Hm. Le Beau Fantôme. Et ta réaction à ça c'est probablement un truc du genre « hm » ou un seul hochement de tête ou peut-être rien du tout, parce que c'est un peu tout le sujet, non ? T'as atteint un stade de burnout tellement avancé que ça a fait une boucle complète et atteint une espèce de sérénité terrible.
T'es pas en colère d'être en burnout. T'es pas triste. T'es même pas particulièrement stressé·e. T'es passé·e au-delà de tous ces états émotionnels actifs vers quelque chose que les psychologues reconnaîtraient comme de la dépersonnalisation — un détachement de ta propre expérience tellement complet que tout a l'air d'arriver à quelqu'un d'autre, et ce quelqu'un d'autre a pas l'air super intéressé non plus.
C'est le burnout que les gens ratent complètement parce qu'il ressemble à rien.

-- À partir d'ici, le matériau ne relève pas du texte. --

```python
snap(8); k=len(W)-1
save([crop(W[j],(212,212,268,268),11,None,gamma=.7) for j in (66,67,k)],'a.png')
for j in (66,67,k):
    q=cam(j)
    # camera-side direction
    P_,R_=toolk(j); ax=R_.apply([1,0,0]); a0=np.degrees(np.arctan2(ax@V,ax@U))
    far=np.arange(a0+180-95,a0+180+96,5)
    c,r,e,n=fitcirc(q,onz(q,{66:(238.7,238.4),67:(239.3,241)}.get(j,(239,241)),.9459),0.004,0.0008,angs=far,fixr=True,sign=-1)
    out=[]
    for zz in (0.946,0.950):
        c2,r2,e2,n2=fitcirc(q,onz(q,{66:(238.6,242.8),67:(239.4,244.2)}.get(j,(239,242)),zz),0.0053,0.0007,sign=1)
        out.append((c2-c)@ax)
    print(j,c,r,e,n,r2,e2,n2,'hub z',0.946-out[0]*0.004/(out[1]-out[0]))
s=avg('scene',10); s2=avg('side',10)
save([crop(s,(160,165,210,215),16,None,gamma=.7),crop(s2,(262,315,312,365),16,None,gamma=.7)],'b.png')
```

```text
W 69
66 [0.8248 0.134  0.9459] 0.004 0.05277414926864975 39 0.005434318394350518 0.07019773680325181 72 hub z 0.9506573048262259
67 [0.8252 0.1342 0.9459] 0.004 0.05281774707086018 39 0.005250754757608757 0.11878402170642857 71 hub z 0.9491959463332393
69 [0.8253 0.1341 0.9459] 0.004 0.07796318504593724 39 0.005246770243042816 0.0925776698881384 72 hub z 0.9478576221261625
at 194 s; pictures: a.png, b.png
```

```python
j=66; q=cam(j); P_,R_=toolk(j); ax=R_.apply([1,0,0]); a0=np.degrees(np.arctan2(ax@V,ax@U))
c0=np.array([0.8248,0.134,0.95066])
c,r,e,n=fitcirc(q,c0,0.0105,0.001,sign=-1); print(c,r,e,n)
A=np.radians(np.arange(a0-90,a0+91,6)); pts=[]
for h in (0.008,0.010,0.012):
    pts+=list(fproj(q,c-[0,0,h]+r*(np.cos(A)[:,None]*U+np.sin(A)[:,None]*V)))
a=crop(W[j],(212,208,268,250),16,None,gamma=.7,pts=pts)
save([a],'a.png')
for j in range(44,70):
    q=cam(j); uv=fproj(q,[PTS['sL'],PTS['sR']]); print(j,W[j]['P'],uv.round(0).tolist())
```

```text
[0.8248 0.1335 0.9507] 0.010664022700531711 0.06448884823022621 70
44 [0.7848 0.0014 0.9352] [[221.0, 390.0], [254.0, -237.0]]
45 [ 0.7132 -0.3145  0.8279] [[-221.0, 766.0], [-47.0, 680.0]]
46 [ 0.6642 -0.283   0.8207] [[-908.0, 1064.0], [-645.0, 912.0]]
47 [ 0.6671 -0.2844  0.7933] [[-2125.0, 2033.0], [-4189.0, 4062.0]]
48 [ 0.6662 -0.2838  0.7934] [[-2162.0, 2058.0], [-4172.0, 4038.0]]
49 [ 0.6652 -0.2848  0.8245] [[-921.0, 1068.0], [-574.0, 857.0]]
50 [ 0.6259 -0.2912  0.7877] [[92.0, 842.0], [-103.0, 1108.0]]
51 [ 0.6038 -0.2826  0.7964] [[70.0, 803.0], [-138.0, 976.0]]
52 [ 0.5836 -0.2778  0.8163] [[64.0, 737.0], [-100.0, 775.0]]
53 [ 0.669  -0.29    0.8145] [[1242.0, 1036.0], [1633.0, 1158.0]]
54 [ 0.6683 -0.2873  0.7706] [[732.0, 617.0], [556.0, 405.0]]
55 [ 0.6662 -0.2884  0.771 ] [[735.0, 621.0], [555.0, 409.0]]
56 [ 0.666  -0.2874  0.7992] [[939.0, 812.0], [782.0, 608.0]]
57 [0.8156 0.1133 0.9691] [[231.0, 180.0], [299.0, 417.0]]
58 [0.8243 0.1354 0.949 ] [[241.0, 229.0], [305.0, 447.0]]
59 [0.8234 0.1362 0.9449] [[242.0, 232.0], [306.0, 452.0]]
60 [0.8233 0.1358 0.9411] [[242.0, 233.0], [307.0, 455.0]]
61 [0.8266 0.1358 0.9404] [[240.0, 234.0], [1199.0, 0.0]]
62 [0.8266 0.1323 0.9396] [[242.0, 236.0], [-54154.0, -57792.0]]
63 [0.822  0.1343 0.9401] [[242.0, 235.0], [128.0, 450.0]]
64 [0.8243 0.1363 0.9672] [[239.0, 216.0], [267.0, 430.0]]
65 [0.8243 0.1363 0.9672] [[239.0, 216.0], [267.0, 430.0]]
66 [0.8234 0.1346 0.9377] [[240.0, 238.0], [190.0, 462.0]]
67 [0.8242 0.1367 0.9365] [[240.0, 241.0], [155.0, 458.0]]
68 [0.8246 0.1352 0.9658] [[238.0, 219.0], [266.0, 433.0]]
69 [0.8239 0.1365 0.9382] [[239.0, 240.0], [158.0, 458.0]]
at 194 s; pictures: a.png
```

Tu continues de te pointer. Tu continues de répondre quand on te parle. Tu continues techniquement de remplir les fonctions d'un être humain. Mais il y a une qualité dans ta présence — ou plutôt, dans ton absence-au-sein-de-la-présence — que les gens proches de toi commencent à remarquer. Tu réagis aux bonnes et aux mauvaises nouvelles avec le même « ok » plat. Ton visage fait le truc du sourire dans les situations sociales mais ça atteint pas vraiment la partie de toi qui ressentait des choses avant. T'es devenu·e une simulation incroyablement convaincante de toi-même.
Ce qui se passe au niveau neurologique est véritablement fascinant d'une manière horrible. Le stress chronique mène pas toujours à l'anxiété ou à la rage — parfois le système nerveux fait essentiellement sauter un disjoncteur. C'est un mécanisme de protection appelé « émoussement affectif », et c'est ton cerveau qui décide que s'il peut pas combattre le facteur de stress et qu'il peut pas le fuir, il va juste... partir. Pas physiquement. Juste émotionnellement. Spirituellement. Le mot que tu veux pour la partie de toi qui s'enthousiasmait pour des trucs avant.
Le truc dangereux avec ton type de burnout c'est qu'il est confortable. Pas de manière agréable — de manière « absence de douleur ». T'as arrêté de te sentir mal, ce qui a l'air d'un progrès jusqu'à ce que tu réalises que t'as aussi arrêté de te sentir bien. La joie, l'excitation, l'anticipation, la passion — elles sont toutes derrière le même mur qui bloque le stress. T'as pas guéri. T'as subi un engourdissement. Et l'engourdissement fait tellement plus de bien que l'agonie que c'est facile de le confondre avec la guérison.
Tes relations ont probablement commencé à montrer des fissures, même si personne l'a dit à voix haute. T'es présent·e mais pas là. Tu écoutes mais tu entends pas. Les gens te racontent des trucs et tu hoches la tête et tu fais les bons bruits, mais après tu serais incapable de dire ce qui a été dit. T'es devenu·e un miroir qui renvoie les bonnes réponses sans rien absorber. C'est efficace. C'est protecteur. Et c'est incroyablement solitaire, même si tu ressens peut-être plus la solitude.
Revenir de ce type de burnout est un processus lent qu'on peut pas accélérer, et la première étape est en fait la plus dure : vouloir revenir. En ce moment, l'engourdissement te rend service. Il te maintient fonctionnel·le dans une situation qui serait sinon insoutenable. Avant de pouvoir recommencer à ressentir, quelque chose dans cette situation doit changer — que ce soit le taf, la relation, la ville, ou le standard impossible auquel tu te tiens. Le fantôme a besoin d'un endroit sûr pour atterrir avant de pouvoir redevenir une personne. T'as pas besoin de tout ressentir d'un coup. Commence par un truc. Un petit truc, tout doux, qui comptait avant. Et regarde s'il compte encore.